The jackfruit trees are owned by small farm owners who were encouraged by the government to plant in a big area not far from the outskirts of Ho Chi Minh City where the processing plant is located.

What can be done in the Philippines so that big volumes of jackfruit for processing can be produced? It is possible to grow jackfruit in many places in the Philippines. It is easier for farmers to grow jackfruit than mango because mango production requires a lot of inputs, particularly pesticides to protect the trees and fruits from destructive pests and diseases.

Clusters of farmers or members of cooperatives in a province or region could be encouraged to plant jackfruit. The government can help in encouraging the production of seedlings of the right varieties like the Eviarc jackfruit from Leyte, the S.R. Obien selection from Ilocos Norte and the latexless jackfruit from Thailand and Malaysia.

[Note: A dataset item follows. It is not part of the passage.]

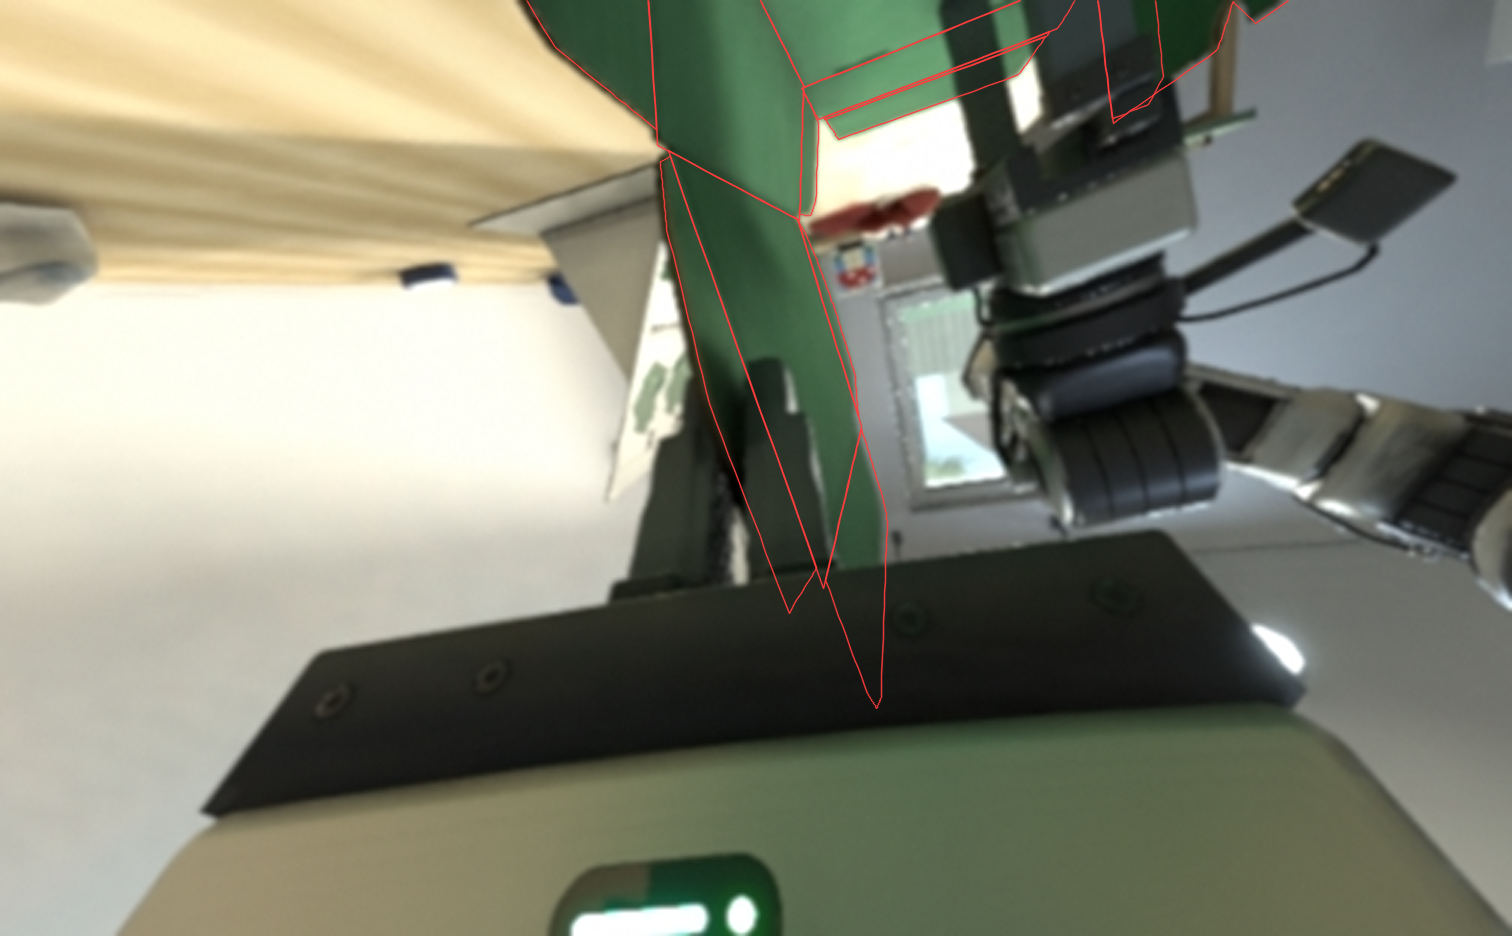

Experts from the Department of Agriculture or the academic institutions like UP Los Baños can develop a package of technologies in jackfruit production. Training that includes seminars and lectures can be undertaken. Private investors or the cooperatives can become the buyer, processor, and marketer of jackfruit products. The Department of Agriculture can also facilitate access to low-cost loans for production, processing, and marketing operations.

Farmers in Cebu, Bohol, and Negros Island can plant jackfruit for the big time fruit processors in Cebu City. In Luzon, big areas around the Clark area (including Pampanga, Tarlac, Bataan, and Zambales) can be developed into jackfruit farms by small farmers as well as big investors.

Certainly, there is a ready market for jackfruit that is produced in commercial volume. The problem is that there is no available local supply.